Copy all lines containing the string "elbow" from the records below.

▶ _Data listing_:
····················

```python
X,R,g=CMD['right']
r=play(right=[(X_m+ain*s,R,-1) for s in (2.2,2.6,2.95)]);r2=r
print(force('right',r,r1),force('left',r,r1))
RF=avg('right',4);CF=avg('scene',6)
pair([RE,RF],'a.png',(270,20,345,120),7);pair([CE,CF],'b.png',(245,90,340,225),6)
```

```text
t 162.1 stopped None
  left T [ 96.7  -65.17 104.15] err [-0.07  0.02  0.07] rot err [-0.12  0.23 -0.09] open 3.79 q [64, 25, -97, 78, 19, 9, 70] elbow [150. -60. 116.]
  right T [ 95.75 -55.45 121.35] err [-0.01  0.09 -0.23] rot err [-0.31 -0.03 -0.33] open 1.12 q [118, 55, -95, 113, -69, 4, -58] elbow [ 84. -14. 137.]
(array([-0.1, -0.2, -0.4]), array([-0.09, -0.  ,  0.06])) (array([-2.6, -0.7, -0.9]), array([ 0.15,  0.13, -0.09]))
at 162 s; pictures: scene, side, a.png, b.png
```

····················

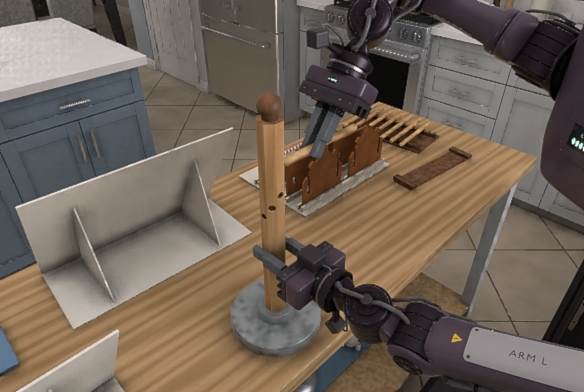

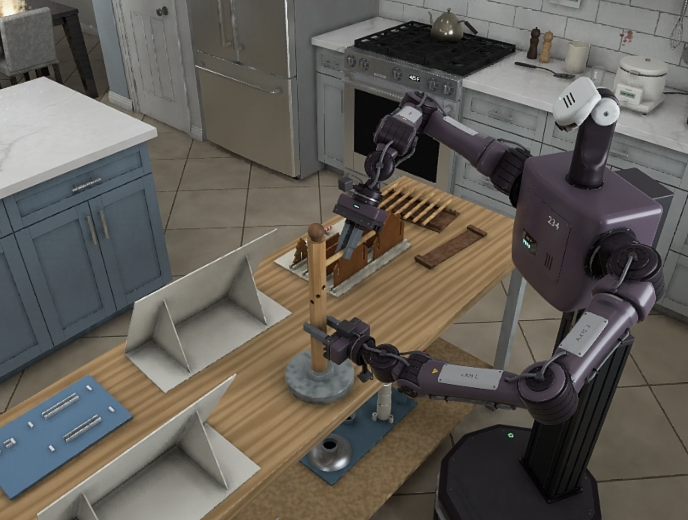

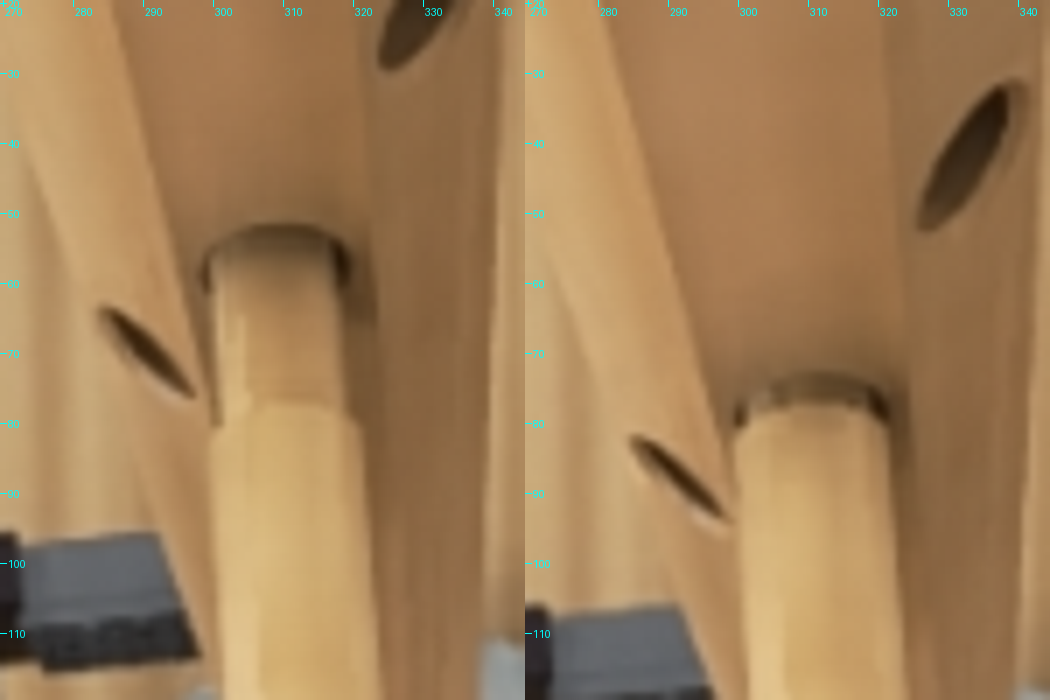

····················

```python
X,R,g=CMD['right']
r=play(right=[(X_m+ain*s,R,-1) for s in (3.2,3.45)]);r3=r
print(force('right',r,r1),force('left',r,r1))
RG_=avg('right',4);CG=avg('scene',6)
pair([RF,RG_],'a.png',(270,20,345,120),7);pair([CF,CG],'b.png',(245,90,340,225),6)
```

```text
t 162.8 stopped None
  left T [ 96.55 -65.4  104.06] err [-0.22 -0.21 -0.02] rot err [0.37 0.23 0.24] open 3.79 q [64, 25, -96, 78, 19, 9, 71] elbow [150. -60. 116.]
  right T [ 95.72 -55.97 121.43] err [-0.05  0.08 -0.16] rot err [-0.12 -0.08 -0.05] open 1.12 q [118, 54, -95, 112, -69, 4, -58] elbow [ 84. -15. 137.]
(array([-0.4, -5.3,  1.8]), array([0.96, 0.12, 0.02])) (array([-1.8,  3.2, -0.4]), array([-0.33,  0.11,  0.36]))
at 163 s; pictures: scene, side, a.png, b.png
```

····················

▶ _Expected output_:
  left T [ 96.7  -65.17 104.15] err [-0.07  0.02  0.07] rot err [-0.12  0.23 -0.09] open 3.79 q [64, 25, -97, 78, 19, 9, 70] elbow [150. -60. 116.]
  right T [ 95.75 -55.45 121.35] err [-0.01  0.09 -0.23] rot err [-0.31 -0.03 -0.33] open 1.12 q [118, 55, -95, 113, -69, 4, -58] elbow [ 84. -14. 137.]
  left T [ 96.55 -65.4  104.06] err [-0.22 -0.21 -0.02] rot err [0.37 0.23 0.24] open 3.79 q [64, 25, -96, 78, 19, 9, 71] elbow [150. -60. 116.]
  right T [ 95.72 -55.97 121.43] err [-0.05  0.08 -0.16] rot err [-0.12 -0.08 -0.05] open 1.12 q [118, 54, -95, 112, -69, 4, -58] elbow [ 84. -15. 137.]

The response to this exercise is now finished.